MXenes are considered as potential
support materials for nanoconfinement
of MgH2/Mg to improve the hydrogen storage properties.
However, it has never been realized so far due to the stacking and
oxidation problems caused by unexpected surface terminations (−OH,
−O, etc.) on MXenes. In this study, hexadecyl
trimethylammonium bromide was used to build a 3D Ti3C2T
x
architecture of folded nanosheets
to reduce the stacking risk of flakes, and a bottom-up self-assembly
strategy was successfully applied to synthesize ultradispersed MgH2 nanoparticles anchored on the surface of the annealed 3D
Ti3C2T
x
(Ti-MX).
The composite with a 60 wt % loading of MgH2 NPs, 60MgH2@Ti-MX, starts to decompose at 140 °C and is capable
of releasing 3.0 wt % H2 at 150 °C within 2.5 h.

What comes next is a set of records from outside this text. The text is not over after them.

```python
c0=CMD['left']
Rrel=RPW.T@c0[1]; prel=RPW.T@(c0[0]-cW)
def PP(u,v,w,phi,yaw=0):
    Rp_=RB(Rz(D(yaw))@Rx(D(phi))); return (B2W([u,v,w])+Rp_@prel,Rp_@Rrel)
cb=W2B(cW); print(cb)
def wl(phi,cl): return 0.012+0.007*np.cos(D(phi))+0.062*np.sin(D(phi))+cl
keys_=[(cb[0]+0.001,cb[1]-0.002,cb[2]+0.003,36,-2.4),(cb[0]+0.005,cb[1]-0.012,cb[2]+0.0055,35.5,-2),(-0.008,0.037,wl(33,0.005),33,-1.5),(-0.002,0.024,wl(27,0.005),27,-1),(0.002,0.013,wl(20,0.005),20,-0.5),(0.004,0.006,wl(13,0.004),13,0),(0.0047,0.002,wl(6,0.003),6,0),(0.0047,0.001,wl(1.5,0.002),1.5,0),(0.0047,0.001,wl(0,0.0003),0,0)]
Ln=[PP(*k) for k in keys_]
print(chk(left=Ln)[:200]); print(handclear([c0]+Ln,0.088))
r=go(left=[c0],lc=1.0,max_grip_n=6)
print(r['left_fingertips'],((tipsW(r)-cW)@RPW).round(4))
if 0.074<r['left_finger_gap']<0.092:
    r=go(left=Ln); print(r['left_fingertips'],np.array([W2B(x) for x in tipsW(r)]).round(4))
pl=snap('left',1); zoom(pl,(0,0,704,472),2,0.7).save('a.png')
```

In
addition, a reversible capacity up to 4.0 wt % H2 was still
maintained after 60 cycles at 200 °C without obvious loss in
kinetics. In situ high-resolution TEM observations
of the decomposition process together with other analyses revealed
that the nanosize effect caused by the nanoconfinement and the multiphasic
interfaces between MgH2(Mg) and Ti-MX, especially the in situ formed catalytic TiH2, were main reasons
accounting for the superior hydrogen sorption performances.